Temozolomide displays antimigratory effects in human glioblastoma cells mediated through neuregulin-1 down-regulation
Lefranc F, Spiegl-Kreinecker S, Haibe-Kains B, Bontempi G, Decaestecker C, Berger W, Kiss R
In vitro temozolomide cytotoxicity on glioblastoma cells seems to be
exerted through pro-autophagic and late apoptotic processes. However,
we do not believe that these effects of temozolomide in vitro at 100
μmmol/L can explain the significant therapeutic benefits of relatively
low repeat temozolomide PO or IV administration to athymic mice bearing
human glioblastomas. We have investigated the (I) impact of
temozolomide treatment duration on the survival of glioblastoma bearing
mice, (II) effects of temozolomide on human glioblastoma cell
migration, and (III) genome-wide effects of temozolomide treatment in
vitro and in vivo on U373 glioblastomas. Our results reveal that the
U373 and T98G malignant astrocytic invasive cells as well as several
glioblastoma primocultures present a methylated MGMT promoter.

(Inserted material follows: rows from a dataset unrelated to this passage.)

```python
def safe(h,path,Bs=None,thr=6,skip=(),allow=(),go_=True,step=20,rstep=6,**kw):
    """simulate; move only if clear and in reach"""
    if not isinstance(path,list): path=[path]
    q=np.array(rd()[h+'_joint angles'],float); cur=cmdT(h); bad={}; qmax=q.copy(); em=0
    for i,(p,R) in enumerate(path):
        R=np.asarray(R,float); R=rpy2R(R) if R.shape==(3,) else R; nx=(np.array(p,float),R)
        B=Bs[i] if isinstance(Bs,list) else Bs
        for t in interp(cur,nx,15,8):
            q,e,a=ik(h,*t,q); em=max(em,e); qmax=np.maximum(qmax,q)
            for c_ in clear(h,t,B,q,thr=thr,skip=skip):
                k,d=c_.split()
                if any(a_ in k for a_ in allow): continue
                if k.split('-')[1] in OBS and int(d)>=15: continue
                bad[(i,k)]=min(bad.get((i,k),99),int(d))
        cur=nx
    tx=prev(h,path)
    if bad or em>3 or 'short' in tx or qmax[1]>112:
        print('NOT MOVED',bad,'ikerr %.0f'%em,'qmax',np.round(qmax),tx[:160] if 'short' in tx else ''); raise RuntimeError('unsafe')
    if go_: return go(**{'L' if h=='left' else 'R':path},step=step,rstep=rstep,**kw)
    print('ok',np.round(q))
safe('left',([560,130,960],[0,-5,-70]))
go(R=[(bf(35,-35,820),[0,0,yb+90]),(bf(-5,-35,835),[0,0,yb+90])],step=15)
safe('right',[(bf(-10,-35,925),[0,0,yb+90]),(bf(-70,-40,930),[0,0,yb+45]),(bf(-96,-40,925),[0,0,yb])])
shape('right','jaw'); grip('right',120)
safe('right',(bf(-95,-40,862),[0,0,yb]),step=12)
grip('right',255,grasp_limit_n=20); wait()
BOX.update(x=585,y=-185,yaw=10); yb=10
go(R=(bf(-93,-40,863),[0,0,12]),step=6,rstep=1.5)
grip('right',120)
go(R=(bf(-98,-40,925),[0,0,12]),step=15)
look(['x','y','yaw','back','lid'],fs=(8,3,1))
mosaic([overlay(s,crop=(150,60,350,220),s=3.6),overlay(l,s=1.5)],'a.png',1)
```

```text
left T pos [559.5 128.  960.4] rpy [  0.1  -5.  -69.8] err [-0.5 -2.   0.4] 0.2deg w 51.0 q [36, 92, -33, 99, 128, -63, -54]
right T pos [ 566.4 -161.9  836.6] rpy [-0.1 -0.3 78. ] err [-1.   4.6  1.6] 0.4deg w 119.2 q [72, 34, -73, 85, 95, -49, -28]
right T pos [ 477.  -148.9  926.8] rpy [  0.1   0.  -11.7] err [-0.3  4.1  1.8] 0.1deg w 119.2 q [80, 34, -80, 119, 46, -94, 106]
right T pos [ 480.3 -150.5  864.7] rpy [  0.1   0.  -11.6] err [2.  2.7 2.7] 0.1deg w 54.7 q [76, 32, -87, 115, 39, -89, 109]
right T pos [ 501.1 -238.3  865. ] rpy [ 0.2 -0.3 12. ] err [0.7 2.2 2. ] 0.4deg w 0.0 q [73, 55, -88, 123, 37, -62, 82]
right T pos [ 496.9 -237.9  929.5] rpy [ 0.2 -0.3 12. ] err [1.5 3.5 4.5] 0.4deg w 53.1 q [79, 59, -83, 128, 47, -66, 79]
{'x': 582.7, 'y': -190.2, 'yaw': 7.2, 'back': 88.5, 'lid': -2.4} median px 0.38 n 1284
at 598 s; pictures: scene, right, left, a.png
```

No
clear-cut cytotoxic effects are achieved with temozolomide up to 100
μmmol/L in vitro in several glioblastoma cell lines and primocultures,
although this concentration induces a significant decrease in the
wound-healing process of U373 cells. The therapeutic benefit of
temozolomide in mouse models of human glioblastoma is found to
correlate directly to the duration of treatment. The sooner the
treatment begins, the higher the survival rate is achieved. Genomic
analysis of temozolomide-treated U373 cells reveals 30 genes, including
clusters involved in morphogenesis and iron ion homeostasis, with
greater than 2 or less than 0.5-fold modification in expression
compared to untreated cells.
One of these, neuregulin-1, known to activate the erbB receptor and
enhance glioma cell motility, is significantly decreased after
temozolomide treatment. In conclusion, these data bring additional
understanding on how temozolomide contributes therapeutic benefits to
glioblastoma patients.
This is very interesting research, suggesting that temozolomide may
suppress glioblastoma cell invasion. Invasion throughout the neuroaxis
is the key feature of glioblastomas that makes the tumor so difficult
to treat. The observation that animals started on the drug as early as
possible had a longer survival supports this hypothesis along with
continued treatment being beneficial. Of course, these observations can
be explained by other actions of the drug as well.